I wondered what my days were going to be like now, without the rhythm and ritual of the religious life. I wasn’t turning my back on God. I couldn’t imagine giving up those daily prayers—but there would be nothing and nobody telling me to offer them up at a certain time, in a certain place. Obedience was the thing I’d struggled with more than anything. That vow was broken. But what about the others? Poverty? Chastity?

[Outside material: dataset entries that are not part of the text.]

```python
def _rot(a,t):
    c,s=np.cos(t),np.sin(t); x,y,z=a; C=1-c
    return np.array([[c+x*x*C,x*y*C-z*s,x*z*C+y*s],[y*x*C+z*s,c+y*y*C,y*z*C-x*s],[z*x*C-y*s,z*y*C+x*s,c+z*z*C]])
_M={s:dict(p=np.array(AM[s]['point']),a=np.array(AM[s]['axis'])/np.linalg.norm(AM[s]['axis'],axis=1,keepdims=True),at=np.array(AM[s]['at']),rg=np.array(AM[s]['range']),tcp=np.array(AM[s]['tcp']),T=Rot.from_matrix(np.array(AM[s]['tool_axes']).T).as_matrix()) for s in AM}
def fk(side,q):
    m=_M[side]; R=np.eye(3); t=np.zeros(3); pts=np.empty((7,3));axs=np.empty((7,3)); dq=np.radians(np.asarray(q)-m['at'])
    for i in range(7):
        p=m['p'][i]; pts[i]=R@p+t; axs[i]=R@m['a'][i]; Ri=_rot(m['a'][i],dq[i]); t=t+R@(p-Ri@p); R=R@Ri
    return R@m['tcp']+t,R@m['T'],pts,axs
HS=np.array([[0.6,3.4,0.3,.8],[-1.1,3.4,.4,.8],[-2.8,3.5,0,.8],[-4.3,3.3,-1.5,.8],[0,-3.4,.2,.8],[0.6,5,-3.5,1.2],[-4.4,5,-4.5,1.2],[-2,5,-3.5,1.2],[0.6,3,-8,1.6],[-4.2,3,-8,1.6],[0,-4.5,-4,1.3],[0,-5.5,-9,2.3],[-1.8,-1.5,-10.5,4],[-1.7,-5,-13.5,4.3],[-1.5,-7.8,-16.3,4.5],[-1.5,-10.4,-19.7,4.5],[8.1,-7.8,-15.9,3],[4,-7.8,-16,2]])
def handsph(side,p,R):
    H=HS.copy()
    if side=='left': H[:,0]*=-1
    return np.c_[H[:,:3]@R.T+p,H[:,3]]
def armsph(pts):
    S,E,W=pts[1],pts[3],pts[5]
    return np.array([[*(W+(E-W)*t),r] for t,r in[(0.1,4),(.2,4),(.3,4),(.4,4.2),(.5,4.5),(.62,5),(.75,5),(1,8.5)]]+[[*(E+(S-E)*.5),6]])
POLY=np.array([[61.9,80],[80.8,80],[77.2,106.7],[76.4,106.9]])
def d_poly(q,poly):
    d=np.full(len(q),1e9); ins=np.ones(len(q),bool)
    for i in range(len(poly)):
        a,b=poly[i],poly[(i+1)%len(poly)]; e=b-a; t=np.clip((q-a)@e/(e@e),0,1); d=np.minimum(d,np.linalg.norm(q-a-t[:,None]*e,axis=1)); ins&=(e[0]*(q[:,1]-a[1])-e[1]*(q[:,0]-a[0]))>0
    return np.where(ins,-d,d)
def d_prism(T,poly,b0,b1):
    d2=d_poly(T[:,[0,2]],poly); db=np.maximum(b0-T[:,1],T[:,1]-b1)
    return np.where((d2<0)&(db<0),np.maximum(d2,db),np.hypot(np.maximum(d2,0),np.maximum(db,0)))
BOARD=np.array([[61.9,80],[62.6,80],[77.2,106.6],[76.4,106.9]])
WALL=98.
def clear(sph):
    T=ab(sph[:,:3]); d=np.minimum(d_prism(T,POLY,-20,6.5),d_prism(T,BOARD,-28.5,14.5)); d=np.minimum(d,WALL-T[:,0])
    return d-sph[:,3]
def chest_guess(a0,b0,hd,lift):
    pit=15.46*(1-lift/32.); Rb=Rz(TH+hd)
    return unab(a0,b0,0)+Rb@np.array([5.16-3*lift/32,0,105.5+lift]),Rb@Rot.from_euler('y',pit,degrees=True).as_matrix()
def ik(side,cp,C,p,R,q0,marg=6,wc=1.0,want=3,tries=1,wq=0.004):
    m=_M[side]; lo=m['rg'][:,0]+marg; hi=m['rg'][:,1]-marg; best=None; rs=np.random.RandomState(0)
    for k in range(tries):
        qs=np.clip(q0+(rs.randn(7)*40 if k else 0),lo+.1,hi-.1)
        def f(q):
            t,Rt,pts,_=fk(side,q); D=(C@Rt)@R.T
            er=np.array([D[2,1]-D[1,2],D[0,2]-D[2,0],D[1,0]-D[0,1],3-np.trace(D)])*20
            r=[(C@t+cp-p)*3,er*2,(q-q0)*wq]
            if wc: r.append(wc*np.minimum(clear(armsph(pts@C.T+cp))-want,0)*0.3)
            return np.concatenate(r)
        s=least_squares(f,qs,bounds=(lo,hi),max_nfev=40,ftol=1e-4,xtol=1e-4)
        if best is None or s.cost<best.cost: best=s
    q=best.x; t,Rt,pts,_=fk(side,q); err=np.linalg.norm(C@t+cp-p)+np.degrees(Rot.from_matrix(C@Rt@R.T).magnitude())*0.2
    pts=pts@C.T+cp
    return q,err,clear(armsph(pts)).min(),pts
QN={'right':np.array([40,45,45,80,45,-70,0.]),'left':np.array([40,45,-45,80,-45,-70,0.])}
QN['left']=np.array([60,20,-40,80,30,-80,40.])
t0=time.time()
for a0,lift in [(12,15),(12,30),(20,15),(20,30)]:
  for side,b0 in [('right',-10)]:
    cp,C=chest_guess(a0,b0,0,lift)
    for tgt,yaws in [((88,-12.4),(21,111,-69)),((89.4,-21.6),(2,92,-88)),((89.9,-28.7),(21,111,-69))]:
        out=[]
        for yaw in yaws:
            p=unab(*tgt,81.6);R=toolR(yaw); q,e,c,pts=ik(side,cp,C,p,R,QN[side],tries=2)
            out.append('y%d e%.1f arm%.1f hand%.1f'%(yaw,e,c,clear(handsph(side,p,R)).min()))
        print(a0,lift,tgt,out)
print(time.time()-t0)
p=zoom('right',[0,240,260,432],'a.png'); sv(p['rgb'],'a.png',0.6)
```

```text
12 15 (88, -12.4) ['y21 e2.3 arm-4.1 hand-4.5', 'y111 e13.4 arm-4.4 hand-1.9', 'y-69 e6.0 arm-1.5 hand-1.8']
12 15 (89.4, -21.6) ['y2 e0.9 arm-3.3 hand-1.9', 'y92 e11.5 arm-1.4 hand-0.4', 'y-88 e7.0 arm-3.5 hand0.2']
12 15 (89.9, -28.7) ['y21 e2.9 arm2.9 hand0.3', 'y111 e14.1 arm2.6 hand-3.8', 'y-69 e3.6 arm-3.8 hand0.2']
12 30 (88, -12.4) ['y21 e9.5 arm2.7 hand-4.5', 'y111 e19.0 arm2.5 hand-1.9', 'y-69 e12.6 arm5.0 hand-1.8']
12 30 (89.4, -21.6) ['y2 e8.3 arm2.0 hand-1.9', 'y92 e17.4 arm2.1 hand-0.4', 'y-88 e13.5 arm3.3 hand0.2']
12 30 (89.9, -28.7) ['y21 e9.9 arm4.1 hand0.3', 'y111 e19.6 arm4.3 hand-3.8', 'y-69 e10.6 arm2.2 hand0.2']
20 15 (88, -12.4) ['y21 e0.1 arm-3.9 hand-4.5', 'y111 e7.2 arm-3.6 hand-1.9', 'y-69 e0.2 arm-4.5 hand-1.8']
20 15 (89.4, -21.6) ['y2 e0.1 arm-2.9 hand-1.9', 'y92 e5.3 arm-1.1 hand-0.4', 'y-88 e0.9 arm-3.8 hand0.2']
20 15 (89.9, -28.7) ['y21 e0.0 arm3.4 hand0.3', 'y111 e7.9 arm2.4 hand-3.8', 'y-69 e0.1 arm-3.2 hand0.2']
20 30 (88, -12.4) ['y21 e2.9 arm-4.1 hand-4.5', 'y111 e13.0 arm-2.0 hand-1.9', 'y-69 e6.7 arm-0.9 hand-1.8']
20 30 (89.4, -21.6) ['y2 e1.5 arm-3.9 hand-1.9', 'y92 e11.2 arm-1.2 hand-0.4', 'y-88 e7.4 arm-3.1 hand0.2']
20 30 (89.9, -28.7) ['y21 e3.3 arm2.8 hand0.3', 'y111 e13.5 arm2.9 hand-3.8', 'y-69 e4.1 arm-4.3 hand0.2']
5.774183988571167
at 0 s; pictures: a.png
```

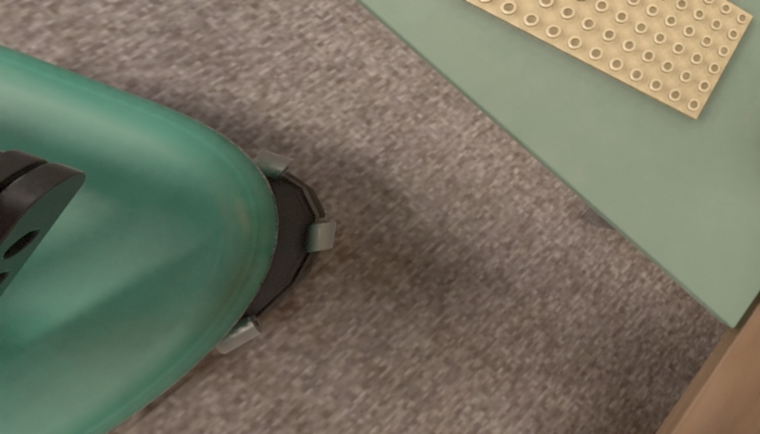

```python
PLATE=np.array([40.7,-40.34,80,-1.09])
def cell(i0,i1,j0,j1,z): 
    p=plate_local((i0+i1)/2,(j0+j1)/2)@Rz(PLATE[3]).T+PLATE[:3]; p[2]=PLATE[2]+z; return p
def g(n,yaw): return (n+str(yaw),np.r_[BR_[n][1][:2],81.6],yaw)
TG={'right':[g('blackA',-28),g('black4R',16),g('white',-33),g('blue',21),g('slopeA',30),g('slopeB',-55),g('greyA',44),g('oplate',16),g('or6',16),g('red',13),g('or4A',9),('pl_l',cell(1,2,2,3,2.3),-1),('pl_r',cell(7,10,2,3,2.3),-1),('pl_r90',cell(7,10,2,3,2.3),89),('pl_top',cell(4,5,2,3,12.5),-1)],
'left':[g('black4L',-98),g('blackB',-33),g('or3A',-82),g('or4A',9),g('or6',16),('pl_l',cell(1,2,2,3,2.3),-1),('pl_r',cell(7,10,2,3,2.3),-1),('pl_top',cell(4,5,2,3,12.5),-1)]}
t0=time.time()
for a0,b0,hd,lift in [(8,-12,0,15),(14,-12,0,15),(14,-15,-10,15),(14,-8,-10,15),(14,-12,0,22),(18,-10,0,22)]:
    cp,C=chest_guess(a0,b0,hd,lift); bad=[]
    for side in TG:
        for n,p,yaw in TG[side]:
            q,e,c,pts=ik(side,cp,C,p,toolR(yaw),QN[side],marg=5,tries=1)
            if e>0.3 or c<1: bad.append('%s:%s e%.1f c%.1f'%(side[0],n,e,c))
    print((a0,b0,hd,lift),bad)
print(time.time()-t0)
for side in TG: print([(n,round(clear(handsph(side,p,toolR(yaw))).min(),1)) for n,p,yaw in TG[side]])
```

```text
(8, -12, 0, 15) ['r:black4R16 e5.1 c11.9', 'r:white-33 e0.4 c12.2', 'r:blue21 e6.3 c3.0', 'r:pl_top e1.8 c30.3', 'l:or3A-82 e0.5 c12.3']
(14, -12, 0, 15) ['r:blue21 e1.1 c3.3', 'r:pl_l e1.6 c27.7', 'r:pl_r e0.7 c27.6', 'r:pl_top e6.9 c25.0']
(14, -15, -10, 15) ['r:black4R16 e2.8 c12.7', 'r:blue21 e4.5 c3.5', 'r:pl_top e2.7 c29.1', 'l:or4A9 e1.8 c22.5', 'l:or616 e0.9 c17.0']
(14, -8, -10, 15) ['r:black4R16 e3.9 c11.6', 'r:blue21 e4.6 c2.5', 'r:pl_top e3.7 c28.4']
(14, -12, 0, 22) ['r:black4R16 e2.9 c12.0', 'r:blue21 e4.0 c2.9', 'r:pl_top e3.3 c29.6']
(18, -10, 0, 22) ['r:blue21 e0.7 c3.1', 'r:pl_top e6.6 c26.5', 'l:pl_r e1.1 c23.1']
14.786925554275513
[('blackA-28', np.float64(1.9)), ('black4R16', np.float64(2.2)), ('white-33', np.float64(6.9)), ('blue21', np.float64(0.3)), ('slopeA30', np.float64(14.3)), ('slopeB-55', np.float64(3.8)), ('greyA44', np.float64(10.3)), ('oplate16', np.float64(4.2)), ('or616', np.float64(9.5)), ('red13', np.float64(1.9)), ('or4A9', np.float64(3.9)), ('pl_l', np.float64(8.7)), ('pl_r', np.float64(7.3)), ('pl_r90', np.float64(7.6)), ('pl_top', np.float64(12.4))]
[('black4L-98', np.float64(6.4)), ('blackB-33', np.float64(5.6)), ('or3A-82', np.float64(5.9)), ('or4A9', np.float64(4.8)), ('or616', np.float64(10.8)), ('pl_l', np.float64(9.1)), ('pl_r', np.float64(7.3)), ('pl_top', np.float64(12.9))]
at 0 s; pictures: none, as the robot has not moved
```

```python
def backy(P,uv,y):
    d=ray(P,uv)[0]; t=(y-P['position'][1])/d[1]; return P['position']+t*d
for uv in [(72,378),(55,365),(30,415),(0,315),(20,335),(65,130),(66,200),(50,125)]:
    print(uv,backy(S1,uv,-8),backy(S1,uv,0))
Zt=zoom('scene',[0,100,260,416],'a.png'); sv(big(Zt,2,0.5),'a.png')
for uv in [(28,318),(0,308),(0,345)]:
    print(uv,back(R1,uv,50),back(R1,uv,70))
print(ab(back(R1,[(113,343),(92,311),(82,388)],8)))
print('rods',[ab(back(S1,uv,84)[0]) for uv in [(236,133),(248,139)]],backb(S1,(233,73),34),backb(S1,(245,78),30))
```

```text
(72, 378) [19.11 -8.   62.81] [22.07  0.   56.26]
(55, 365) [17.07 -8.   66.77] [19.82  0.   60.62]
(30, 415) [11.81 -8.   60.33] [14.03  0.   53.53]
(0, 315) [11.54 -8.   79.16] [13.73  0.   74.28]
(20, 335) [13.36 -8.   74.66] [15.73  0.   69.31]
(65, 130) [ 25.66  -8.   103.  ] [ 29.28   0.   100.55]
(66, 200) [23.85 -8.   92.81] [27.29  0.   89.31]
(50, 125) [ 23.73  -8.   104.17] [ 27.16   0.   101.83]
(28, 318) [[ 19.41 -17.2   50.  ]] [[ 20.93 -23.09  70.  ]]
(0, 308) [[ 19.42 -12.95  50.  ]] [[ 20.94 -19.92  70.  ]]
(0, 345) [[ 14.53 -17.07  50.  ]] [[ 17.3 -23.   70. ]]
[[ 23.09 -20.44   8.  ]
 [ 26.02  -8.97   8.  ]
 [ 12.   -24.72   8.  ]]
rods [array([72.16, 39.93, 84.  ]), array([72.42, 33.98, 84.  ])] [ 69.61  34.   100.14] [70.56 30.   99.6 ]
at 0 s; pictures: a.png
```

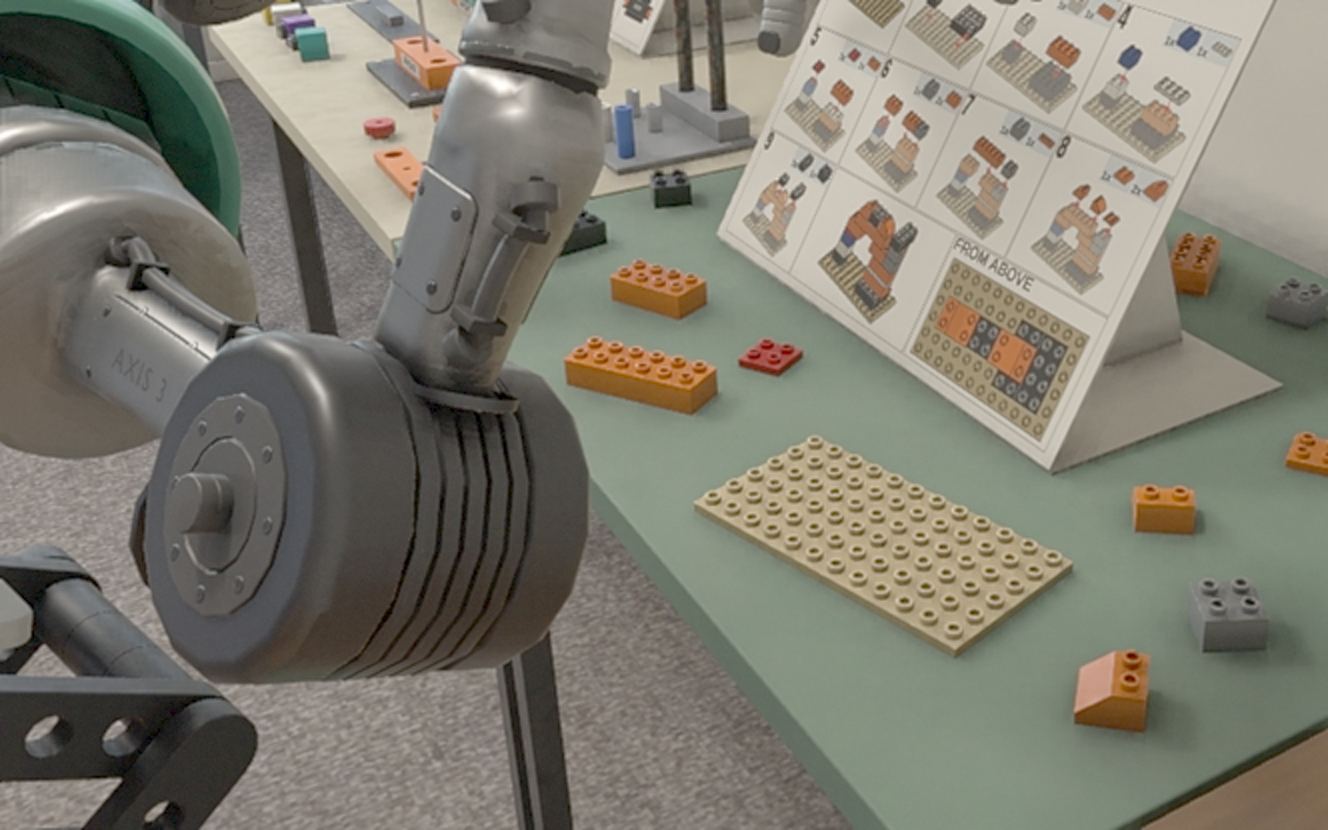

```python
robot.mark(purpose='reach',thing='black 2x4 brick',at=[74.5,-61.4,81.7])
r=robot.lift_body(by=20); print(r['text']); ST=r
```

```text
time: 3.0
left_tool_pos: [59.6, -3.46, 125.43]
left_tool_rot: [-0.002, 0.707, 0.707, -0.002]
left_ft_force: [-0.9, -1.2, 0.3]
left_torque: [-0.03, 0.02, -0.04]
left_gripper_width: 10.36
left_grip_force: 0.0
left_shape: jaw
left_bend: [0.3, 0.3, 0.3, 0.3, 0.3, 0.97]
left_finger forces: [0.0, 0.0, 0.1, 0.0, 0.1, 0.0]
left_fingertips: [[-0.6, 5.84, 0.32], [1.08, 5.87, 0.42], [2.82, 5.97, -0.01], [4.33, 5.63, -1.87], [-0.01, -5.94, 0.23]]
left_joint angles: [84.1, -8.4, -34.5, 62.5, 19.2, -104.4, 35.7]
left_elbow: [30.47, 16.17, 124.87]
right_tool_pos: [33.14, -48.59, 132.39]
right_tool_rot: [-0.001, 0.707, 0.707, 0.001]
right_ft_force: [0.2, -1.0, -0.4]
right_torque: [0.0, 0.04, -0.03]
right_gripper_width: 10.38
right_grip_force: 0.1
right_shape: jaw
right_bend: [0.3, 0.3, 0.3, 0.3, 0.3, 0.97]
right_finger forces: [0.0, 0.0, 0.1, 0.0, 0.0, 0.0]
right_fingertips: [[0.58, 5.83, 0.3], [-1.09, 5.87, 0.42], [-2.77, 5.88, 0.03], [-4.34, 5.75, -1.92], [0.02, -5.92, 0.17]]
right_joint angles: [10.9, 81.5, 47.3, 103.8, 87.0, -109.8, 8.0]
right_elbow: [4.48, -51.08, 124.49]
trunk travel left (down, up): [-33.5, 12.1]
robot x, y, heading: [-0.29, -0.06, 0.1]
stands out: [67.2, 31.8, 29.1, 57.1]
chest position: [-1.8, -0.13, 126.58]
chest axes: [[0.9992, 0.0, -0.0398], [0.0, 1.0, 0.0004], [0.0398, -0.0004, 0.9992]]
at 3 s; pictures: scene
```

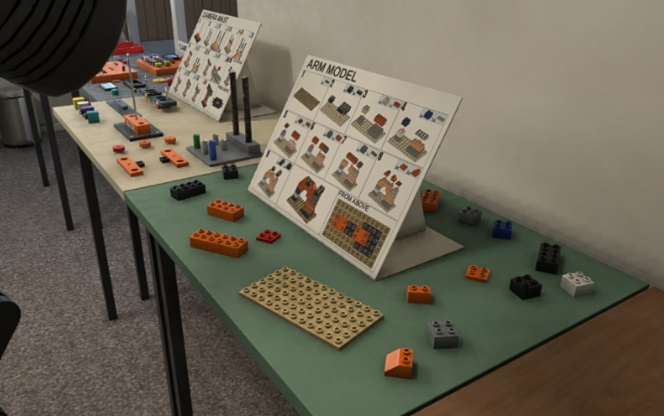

I knew nothing about money: how much things cost, how much I would need to earn to live independently. Men were another matter. Sister Clare had warned me on my first day at the mission hospital that a nun’s habit wouldn’t stop men from being interested in me. I’d worked with them, taken care of them. Belgian doctors, Congolese nursing assistants, patients from the villages, the mines in Katanga, and the government offices. I wasn’t immune to the surreptitious glances I sometimes attracted. But I’d always had the starched white wings of my wimple to hide behind. What would it be like to go out into the world without that protective armor?

I dropped onto all fours and began crawling across the room in a bid to distract myself from the bewildering chatter inside my head. There was a row of shelves between the windows. They were filled with all kinds of fishing paraphernalia: reels, hooks, knives, floats. But as I paused to look, something else caught my eye. Tucked in a shadowy corner of the middle shelf were five small, slim books. By stretching up I was just able to reach them. I pulled one out, angling the cover to the light cast by the lamp. Tide Tables for Falmouth and South Cornwall 1938. Cornwall. The finger of England that pointed west, to America. So that was where the sea had brought me.

The other four books were the same, but for different years. Each gave the times and heights of the local tides for every day of the year, along with the times of sunrise and sunset and the phases of the moon. There were blank pages at the end of each of the books, some of which had been written on. There were dates with the names of different fish alongside them: sardines, mullet, bass. I wondered if this was Jack’s handwriting.

I put the books back and crawled on, to a door to what turned out to be a toilet. There was a bucket of water beside it and strips of newspaper threaded onto a loop of string that hung from a hook on the wall. I wondered how I was going to be able to get myself onto the seat. I glanced behind me. Perhaps I could fashion a crutch from something. The fishing rods looked too flimsy. And the oars were too long. I shuffled my way to the stove and rummaged through the sticks on the floor.

“Alice.”

I hadn’t heard him come in. It was so odd, hearing him call my name—as if it were another woman he was addressing, not me. Alice had been left behind with my hair, my watch, and the photo of my parents the day I became Sister Anthony. As I battled to become that new person, it had often felt as if I were standing outside my body, watching myself wrestle with a stranger. A girl with fierce eyes and wild hair whose stubborn traits I was trying to subdue.

“Alice—are you all right?”

“Yes . . . I . . . I was looking for a stick. To help me get around.”

“I should have thought of that.” He put down the sack he was carrying and went back outside, returning with an ax in his hand. He reached for one of the half dozen oars propped against the wall. In a deft movement he chopped it in half. Then he emptied the sack and wrapped it around the broad end of the broken oar, securing it with a piece of string. “It’s not ideal,” he said, as he brought it to show me. “But hopefully it’ll do the job.”

I practiced hobbling around while he stoked up the fire. The ball of my right foot was very painful, but the left one was only sore around the ankle. I found that I could hop with that foot if I leaned on the improvised crutch. There was a pair of Wellingtons near the door, and I asked him if I could borrow them.

“They’ll be very big on you.”

“It doesn’t matter—it’s just to stop the bandages getting dirty.” When I’d done a circuit of the room, I asked him if I could go outside and open one of the window shutters to let in a little light.